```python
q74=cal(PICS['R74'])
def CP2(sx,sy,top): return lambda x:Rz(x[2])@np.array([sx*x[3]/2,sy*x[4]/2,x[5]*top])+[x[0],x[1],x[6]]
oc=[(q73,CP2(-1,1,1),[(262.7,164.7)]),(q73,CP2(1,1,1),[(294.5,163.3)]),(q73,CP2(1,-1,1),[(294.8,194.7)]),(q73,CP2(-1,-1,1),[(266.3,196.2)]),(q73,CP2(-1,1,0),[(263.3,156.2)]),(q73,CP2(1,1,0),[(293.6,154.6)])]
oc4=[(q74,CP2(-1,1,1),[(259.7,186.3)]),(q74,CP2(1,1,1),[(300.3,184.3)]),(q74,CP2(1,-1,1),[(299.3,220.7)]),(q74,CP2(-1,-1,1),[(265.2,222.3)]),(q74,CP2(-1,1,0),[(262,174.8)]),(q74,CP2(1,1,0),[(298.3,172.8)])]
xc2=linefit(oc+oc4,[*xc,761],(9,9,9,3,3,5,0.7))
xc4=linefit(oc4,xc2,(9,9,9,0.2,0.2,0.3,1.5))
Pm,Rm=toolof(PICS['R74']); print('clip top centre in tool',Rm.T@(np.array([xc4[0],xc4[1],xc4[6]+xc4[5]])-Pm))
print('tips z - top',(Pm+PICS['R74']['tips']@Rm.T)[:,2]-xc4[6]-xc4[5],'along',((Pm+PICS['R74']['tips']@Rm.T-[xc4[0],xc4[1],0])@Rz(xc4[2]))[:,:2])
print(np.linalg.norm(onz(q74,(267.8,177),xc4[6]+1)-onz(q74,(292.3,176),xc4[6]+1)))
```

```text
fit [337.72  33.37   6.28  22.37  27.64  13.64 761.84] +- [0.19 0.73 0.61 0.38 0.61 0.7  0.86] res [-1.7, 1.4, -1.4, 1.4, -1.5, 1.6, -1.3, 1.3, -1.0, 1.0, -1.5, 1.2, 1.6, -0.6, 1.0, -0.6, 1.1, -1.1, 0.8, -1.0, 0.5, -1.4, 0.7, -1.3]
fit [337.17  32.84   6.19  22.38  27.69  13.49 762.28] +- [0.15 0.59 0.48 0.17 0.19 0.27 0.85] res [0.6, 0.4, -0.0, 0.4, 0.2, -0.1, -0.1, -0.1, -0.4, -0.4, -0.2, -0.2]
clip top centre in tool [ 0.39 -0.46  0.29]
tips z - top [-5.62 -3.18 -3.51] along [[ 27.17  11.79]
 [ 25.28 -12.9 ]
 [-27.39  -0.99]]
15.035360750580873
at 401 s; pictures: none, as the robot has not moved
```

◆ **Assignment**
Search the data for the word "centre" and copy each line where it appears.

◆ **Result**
Pm,Rm=toolof(PICS['R74']); print('clip top centre in tool',Rm.T@(np.array([xc4[0],xc4[1],xc4[6]+xc4[5]])-Pm))
clip top centre in tool [ 0.39 -0.46  0.29]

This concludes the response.